S&P Global Ratings has lowered the City of Los Angeles’ obligation ratings, which is trying to close a budget deficit of nearly a billion dollars.
Friday, the credit rating agency lowered its long-term rating for the general obligations of the city in Aa- de Aa.
He also lowered the Corp Improvement Municipal note. Los Angeles rental income bonds, which are used to buy city equipment such as fire trucks, at a + AA-.
“The demotion reflects the weakened financial situation of the city and an emerging structural imbalance,” wrote S&P Global Ratings, announcing changes.
S&P said it was concerned about the rapid deterioration of the city’s reserve fund, which should remain 5% or more of the general fund.
To fill a gap in the 2024-25 budget, city officials attracted the reserve fund, which fell to 3.22% of the general fund.
S&P said that bond ratings could still decrease if the city did not quickly accept adjustments to the management of its budget.
The declarations of rating of obligations occurred a few days after the mayor Karen Bass described the striking economic situation of the city in his budget proposed for 2025-26, which includes around 1,650 workers in the city.

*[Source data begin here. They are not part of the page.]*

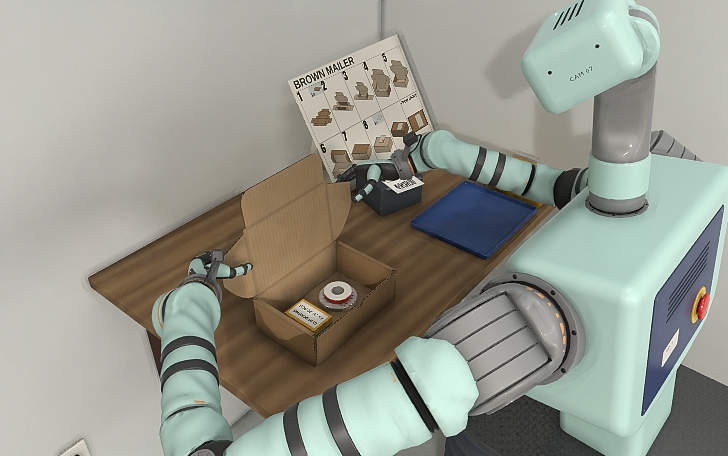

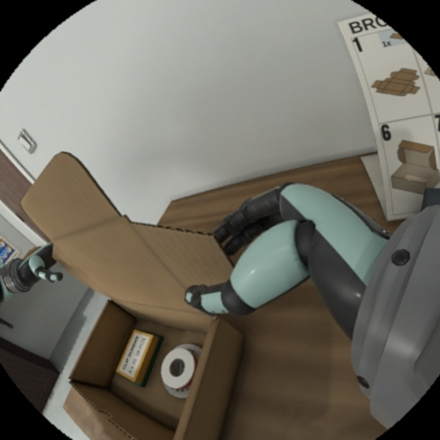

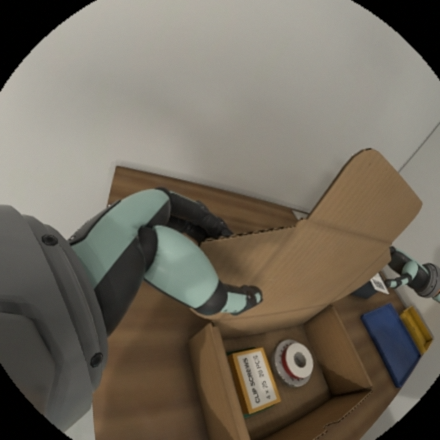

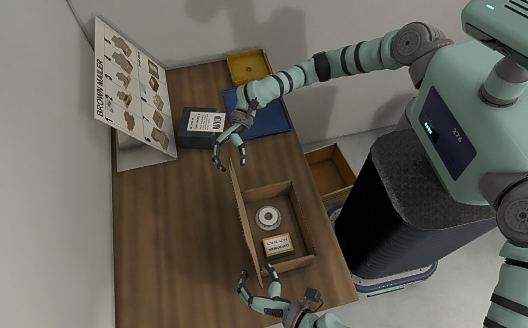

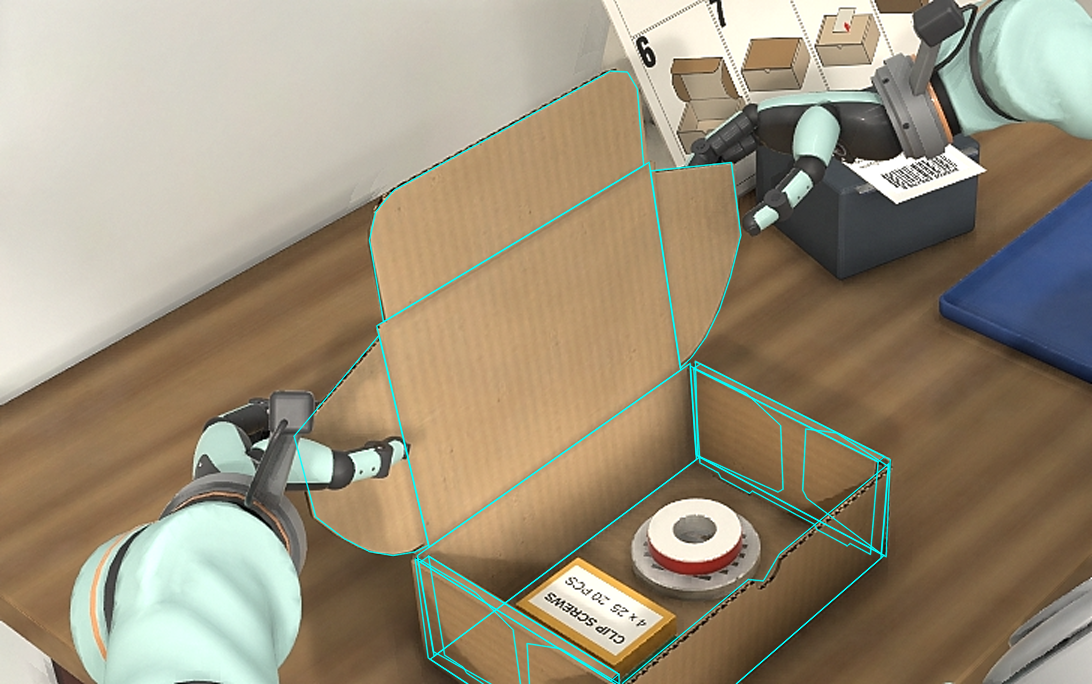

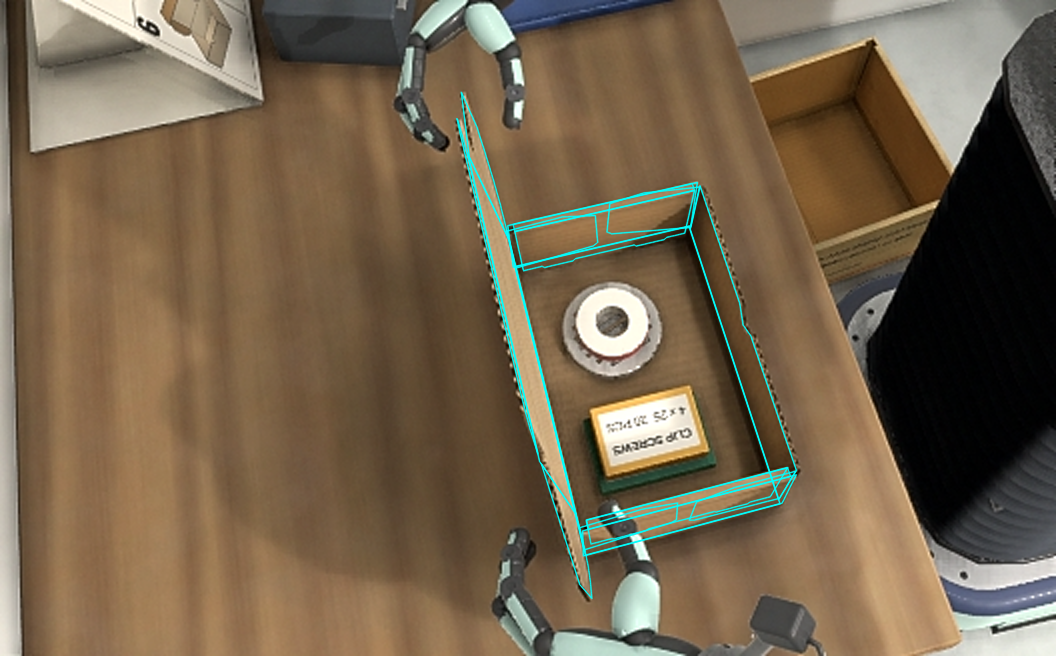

Bass described possible layoffs as “an absolute last resort decision”, going to Sacramento on Wednesday to seek state money to save jobs.
The lower bond ratings generally result in higher interest rates, which will make the city more expensive to borrow money.
S&P said it also founded its negative prospects on factors such as “increased risk of litigation, limited flexibility to unilaterally reduce staff costs in the context of current labor contracts and slow down economic growth, despite any economic impact and lasting income of forest fires in the County of Los Angeles in January 2025.”
Bass said the measures she took to balance the budget should assume some of the concerns of the rating agency.
“This announcement was unfortunately expected given the slowdown and turbulence of the economy and in the context of decades of ineffections that have been integrated into the way the city works,” she said in a statement. “The protection of the ratings of our obligations is one of the main reasons why I have pressure for fundamental reforms during the 27 months that I was mayor.”
S&P noted that the budget proposed by BAS 2025-2026 “identifies potential structural reforms, which we consider as an important step towards the correction of the budgetary imbalance”.